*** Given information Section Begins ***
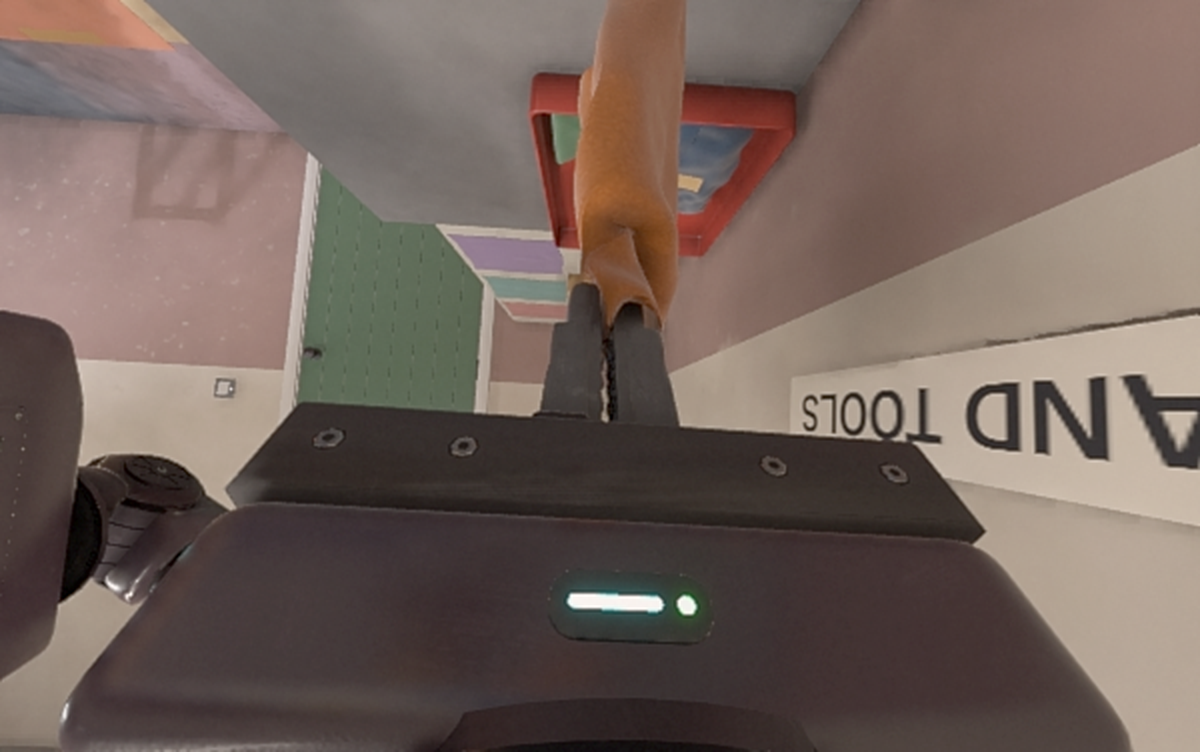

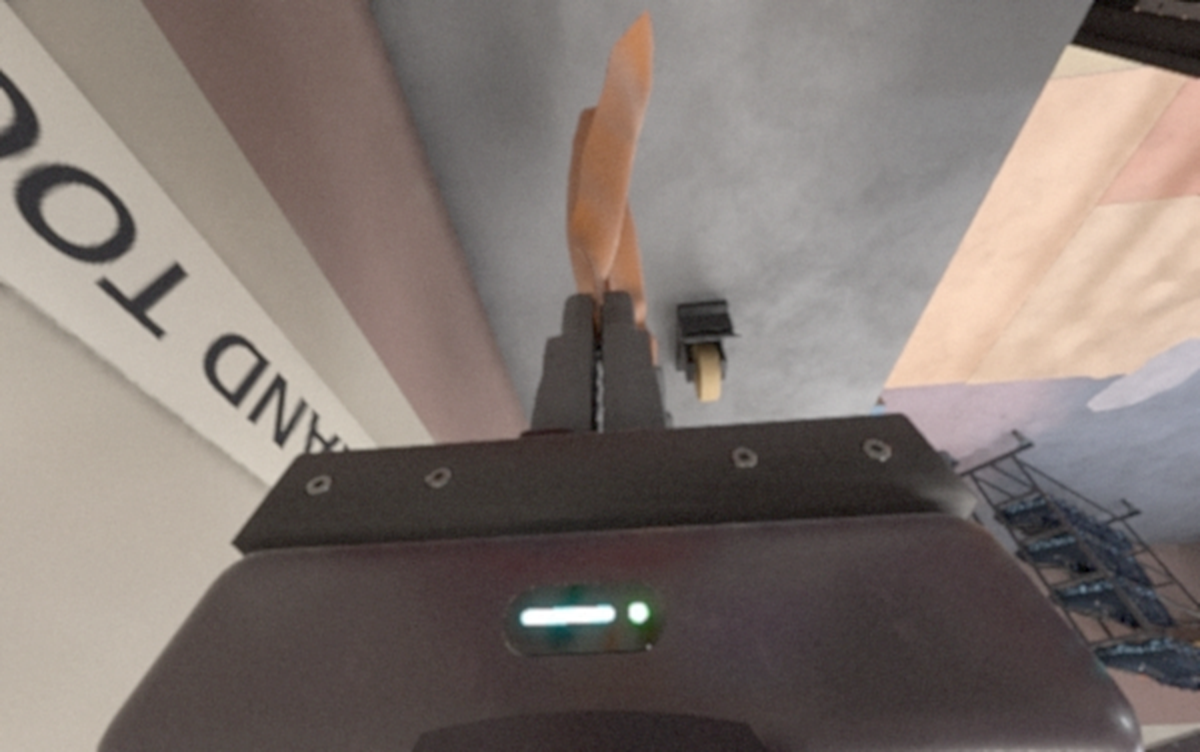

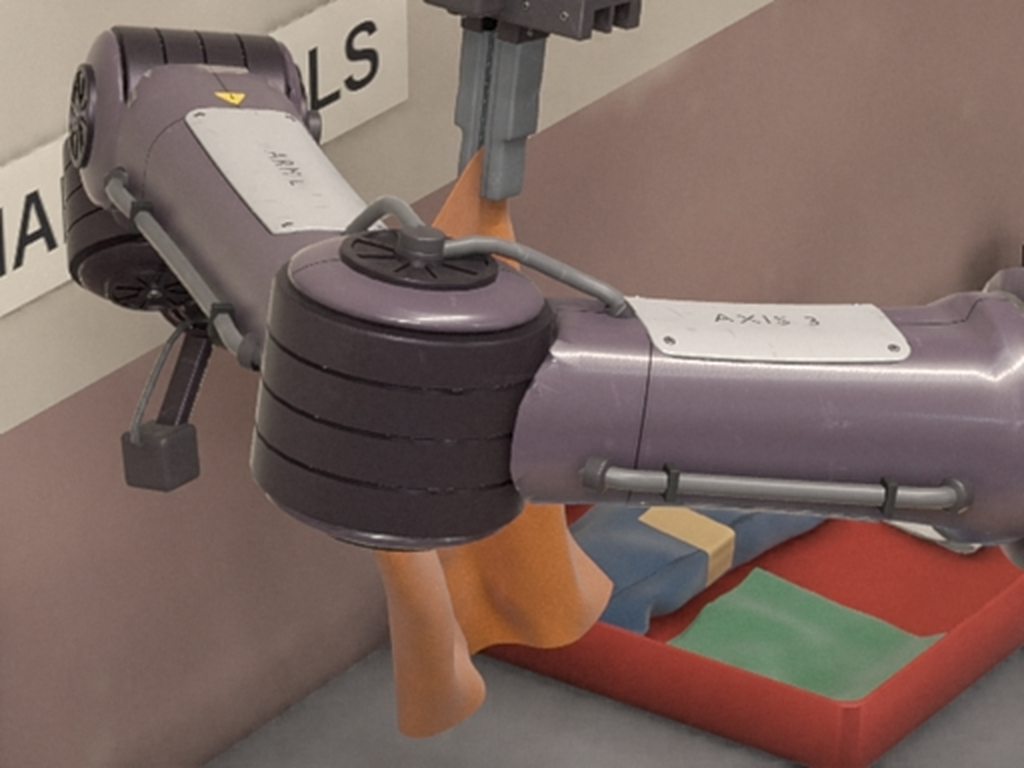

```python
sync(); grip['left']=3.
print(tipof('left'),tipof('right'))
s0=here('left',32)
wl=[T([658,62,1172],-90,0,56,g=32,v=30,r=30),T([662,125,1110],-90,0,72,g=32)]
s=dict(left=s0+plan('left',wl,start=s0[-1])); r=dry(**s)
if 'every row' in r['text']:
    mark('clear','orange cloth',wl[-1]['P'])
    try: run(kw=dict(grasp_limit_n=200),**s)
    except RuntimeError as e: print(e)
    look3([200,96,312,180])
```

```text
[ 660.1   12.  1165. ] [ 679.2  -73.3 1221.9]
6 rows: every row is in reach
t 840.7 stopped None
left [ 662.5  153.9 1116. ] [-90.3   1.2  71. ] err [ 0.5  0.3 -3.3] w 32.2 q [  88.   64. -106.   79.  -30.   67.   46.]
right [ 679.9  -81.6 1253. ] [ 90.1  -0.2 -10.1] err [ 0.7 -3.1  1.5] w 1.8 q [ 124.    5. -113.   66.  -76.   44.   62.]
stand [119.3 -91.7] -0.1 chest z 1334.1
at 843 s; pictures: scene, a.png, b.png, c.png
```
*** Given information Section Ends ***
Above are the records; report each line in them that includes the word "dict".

s=dict(left=s0+plan('left',wl,start=s0[-1])); r=dry(**s)
    try: run(kw=dict(grasp_limit_n=200),**s)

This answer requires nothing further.